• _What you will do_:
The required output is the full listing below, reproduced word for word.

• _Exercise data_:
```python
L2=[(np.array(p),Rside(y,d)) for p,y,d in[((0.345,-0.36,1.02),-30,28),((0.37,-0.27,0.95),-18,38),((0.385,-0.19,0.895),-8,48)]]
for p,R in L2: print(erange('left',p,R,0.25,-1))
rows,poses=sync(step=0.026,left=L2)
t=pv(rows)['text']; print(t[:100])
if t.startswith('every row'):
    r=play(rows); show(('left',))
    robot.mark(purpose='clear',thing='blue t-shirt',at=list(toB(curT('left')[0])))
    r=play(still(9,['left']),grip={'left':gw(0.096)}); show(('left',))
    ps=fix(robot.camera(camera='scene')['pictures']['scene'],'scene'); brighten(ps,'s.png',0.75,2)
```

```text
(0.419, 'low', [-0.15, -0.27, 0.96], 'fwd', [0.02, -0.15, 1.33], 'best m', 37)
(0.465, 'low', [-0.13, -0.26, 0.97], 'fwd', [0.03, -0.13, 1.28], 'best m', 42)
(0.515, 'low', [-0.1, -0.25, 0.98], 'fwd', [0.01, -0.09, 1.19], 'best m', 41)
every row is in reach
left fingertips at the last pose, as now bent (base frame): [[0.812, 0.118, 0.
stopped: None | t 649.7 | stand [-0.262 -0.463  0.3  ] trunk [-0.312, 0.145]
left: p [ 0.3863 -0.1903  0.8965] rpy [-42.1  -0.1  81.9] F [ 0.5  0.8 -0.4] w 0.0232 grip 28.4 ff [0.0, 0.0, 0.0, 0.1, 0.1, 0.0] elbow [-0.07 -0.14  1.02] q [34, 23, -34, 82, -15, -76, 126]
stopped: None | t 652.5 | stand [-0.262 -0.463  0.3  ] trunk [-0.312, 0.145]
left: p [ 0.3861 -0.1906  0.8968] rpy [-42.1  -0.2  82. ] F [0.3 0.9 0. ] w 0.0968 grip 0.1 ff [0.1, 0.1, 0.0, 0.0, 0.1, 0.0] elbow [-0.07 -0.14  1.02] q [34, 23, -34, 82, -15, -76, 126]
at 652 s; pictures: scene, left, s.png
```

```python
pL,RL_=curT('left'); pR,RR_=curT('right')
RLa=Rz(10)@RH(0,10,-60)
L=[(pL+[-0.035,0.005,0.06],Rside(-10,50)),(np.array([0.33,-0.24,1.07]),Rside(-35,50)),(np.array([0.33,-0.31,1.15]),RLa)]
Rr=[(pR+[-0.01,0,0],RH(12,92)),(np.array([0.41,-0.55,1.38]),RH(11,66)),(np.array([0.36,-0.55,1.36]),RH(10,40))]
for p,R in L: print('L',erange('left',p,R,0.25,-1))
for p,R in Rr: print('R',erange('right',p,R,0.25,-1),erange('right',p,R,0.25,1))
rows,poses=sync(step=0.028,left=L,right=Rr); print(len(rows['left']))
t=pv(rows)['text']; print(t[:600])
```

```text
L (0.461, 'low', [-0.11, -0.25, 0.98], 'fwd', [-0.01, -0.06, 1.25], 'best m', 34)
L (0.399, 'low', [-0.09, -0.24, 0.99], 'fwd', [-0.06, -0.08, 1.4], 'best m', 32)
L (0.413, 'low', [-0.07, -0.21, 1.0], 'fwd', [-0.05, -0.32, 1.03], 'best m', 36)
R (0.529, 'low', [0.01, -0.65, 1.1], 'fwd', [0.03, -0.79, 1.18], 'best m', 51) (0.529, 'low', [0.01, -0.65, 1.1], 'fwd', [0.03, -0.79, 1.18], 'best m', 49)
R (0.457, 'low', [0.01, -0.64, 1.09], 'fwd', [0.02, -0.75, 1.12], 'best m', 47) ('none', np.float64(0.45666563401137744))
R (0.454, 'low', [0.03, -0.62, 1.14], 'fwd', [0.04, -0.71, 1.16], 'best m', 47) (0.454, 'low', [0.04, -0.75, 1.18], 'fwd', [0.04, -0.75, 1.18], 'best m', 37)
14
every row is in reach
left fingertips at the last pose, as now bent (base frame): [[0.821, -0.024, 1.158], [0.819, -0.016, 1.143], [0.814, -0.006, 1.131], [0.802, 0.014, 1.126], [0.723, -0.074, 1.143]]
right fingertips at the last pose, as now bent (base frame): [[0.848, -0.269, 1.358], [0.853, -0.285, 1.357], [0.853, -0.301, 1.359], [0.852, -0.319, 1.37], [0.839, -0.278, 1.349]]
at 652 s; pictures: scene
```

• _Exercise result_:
```python
L2=[(np.array(p),Rside(y,d)) for p,y,d in[((0.345,-0.36,1.02),-30,28),((0.37,-0.27,0.95),-18,38),((0.385,-0.19,0.895),-8,48)]]
for p,R in L2: print(erange('left',p,R,0.25,-1))
rows,poses=sync(step=0.026,left=L2)
t=pv(rows)['text']; print(t[:100])
if t.startswith('every row'):
    r=play(rows); show(('left',))
    robot.mark(purpose='clear',thing='blue t-shirt',at=list(toB(curT('left')[0])))
    r=play(still(9,['left']),grip={'left':gw(0.096)}); show(('left',))
    ps=fix(robot.camera(camera='scene')['pictures']['scene'],'scene'); brighten(ps,'s.png',0.75,2)
```

```text
(0.419, 'low', [-0.15, -0.27, 0.96], 'fwd', [0.02, -0.15, 1.33], 'best m', 37)
(0.465, 'low', [-0.13, -0.26, 0.97], 'fwd', [0.03, -0.13, 1.28], 'best m', 42)
(0.515, 'low', [-0.1, -0.25, 0.98], 'fwd', [0.01, -0.09, 1.19], 'best m', 41)
every row is in reach
left fingertips at the last pose, as now bent (base frame): [[0.812, 0.118, 0.
stopped: None | t 649.7 | stand [-0.262 -0.463  0.3  ] trunk [-0.312, 0.145]
left: p [ 0.3863 -0.1903  0.8965] rpy [-42.1  -0.1  81.9] F [ 0.5  0.8 -0.4] w 0.0232 grip 28.4 ff [0.0, 0.0, 0.0, 0.1, 0.1, 0.0] elbow [-0.07 -0.14  1.02] q [34, 23, -34, 82, -15, -76, 126]
stopped: None | t 652.5 | stand [-0.262 -0.463  0.3  ] trunk [-0.312, 0.145]
left: p [ 0.3861 -0.1906  0.8968] rpy [-42.1  -0.2  82. ] F [0.3 0.9 0. ] w 0.0968 grip 0.1 ff [0.1, 0.1, 0.0, 0.0, 0.1, 0.0] elbow [-0.07 -0.14  1.02] q [34, 23, -34, 82, -15, -76, 126]
at 652 s; pictures: scene, left, s.png
```

```python
pL,RL_=curT('left'); pR,RR_=curT('right')
RLa=Rz(10)@RH(0,10,-60)
L=[(pL+[-0.035,0.005,0.06],Rside(-10,50)),(np.array([0.33,-0.24,1.07]),Rside(-35,50)),(np.array([0.33,-0.31,1.15]),RLa)]
Rr=[(pR+[-0.01,0,0],RH(12,92)),(np.array([0.41,-0.55,1.38]),RH(11,66)),(np.array([0.36,-0.55,1.36]),RH(10,40))]
for p,R in L: print('L',erange('left',p,R,0.25,-1))
for p,R in Rr: print('R',erange('right',p,R,0.25,-1),erange('right',p,R,0.25,1))
rows,poses=sync(step=0.028,left=L,right=Rr); print(len(rows['left']))
t=pv(rows)['text']; print(t[:600])
```

```text
L (0.461, 'low', [-0.11, -0.25, 0.98], 'fwd', [-0.01, -0.06, 1.25], 'best m', 34)
L (0.399, 'low', [-0.09, -0.24, 0.99], 'fwd', [-0.06, -0.08, 1.4], 'best m', 32)
L (0.413, 'low', [-0.07, -0.21, 1.0], 'fwd', [-0.05, -0.32, 1.03], 'best m', 36)
R (0.529, 'low', [0.01, -0.65, 1.1], 'fwd', [0.03, -0.79, 1.18], 'best m', 51) (0.529, 'low', [0.01, -0.65, 1.1], 'fwd', [0.03, -0.79, 1.18], 'best m', 49)
R (0.457, 'low', [0.01, -0.64, 1.09], 'fwd', [0.02, -0.75, 1.12], 'best m', 47) ('none', np.float64(0.45666563401137744))
R (0.454, 'low', [0.03, -0.62, 1.14], 'fwd', [0.04, -0.71, 1.16], 'best m', 47) (0.454, 'low', [0.04, -0.75, 1.18], 'fwd', [0.04, -0.75, 1.18], 'best m', 37)
14
every row is in reach
left fingertips at the last pose, as now bent (base frame): [[0.821, -0.024, 1.158], [0.819, -0.016, 1.143], [0.814, -0.006, 1.131], [0.802, 0.014, 1.126], [0.723, -0.074, 1.143]]
right fingertips at the last pose, as now bent (base frame): [[0.848, -0.269, 1.358], [0.853, -0.285, 1.357], [0.853, -0.301, 1.359], [0.852, -0.319, 1.37], [0.839, -0.278, 1.349]]
at 652 s; pictures: scene
```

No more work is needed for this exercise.